Day 16: The Shrewdness of Mercy

    



March 5

by Josh Pacheco (check out Josh's Substack, too!)

Readings:

Jer 17:5-10

Luke 16:19-31

Reflection:

After you read the scriptures HERE is a video of a reading of this devotional.

One of my favorite things about Jesus is that he often responded to people’s inner conditions with stories, not answers. Prior to our parable given in this text, the chapter started with another masterful parable describing, amongst a good few other lessons, that there may be something for disciples to gain from observing the way worldly people deal with each other. He praises a shrewdness and foresight that, while employed by less than admirable characters in the story, still shows us that there are wise and beautiful things to observe even in people and places we may not have expected to find them

This incenses the Pharisees, for they cannot understand how a legitimate Torah teacher would actually call his disciples to look for wisdom “outside” of the kingdom, for WE are the holy ones! The world should look at us… right? To this very attitude, Jesus responds in kind with the parable in our text today. 

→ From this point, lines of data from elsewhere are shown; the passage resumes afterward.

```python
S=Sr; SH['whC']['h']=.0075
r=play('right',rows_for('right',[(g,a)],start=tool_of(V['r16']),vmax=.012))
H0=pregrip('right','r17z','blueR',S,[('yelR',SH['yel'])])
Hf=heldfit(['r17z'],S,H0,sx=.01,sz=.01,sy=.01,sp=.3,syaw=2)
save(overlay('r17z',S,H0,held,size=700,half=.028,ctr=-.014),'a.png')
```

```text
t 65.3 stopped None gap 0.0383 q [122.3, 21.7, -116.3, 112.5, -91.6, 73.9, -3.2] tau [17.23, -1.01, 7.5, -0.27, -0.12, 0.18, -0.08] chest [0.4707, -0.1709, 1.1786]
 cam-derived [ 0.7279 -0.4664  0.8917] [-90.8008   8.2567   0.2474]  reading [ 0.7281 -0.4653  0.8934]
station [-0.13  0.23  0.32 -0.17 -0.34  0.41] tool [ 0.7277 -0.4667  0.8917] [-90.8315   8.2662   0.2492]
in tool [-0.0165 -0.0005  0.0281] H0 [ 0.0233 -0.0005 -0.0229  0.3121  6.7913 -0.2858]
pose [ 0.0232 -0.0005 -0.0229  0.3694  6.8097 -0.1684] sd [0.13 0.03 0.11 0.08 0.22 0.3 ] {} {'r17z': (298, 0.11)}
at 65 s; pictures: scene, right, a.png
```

Our parable describes a man so blinded by his wealth and status that he fails to recognize the state of a man so blatantly suffering and in need directly in front of the gate of his home. Immediately, the description of this wealthy man already firmly places the first few verses of our text from Jeremiah 17 in view:

5 Here is what Adonai says:

‘A curse on the person who trusts in humans,
who relies on merely human strength,
whose heart turns away from Adonai. 

6 He will be like a tamarisk in the wastelands —
when relief comes, it is unaffected;
for it lives in the sun-baked desert,
in salty, uninhabited land.’”

I see described in our parable a man whose heart has become a destitute tree alone in a desert wasteland. So destitute, in fact, that when an opportunity for relief arrives, the heart is unaffected. In this case, I see Lazarus as that very opportunity. He has arrived as an opportunity for this destitute tree to bear some kind of fruit, to be relieved from its barrenness, and yet this tree pays no mind to relief.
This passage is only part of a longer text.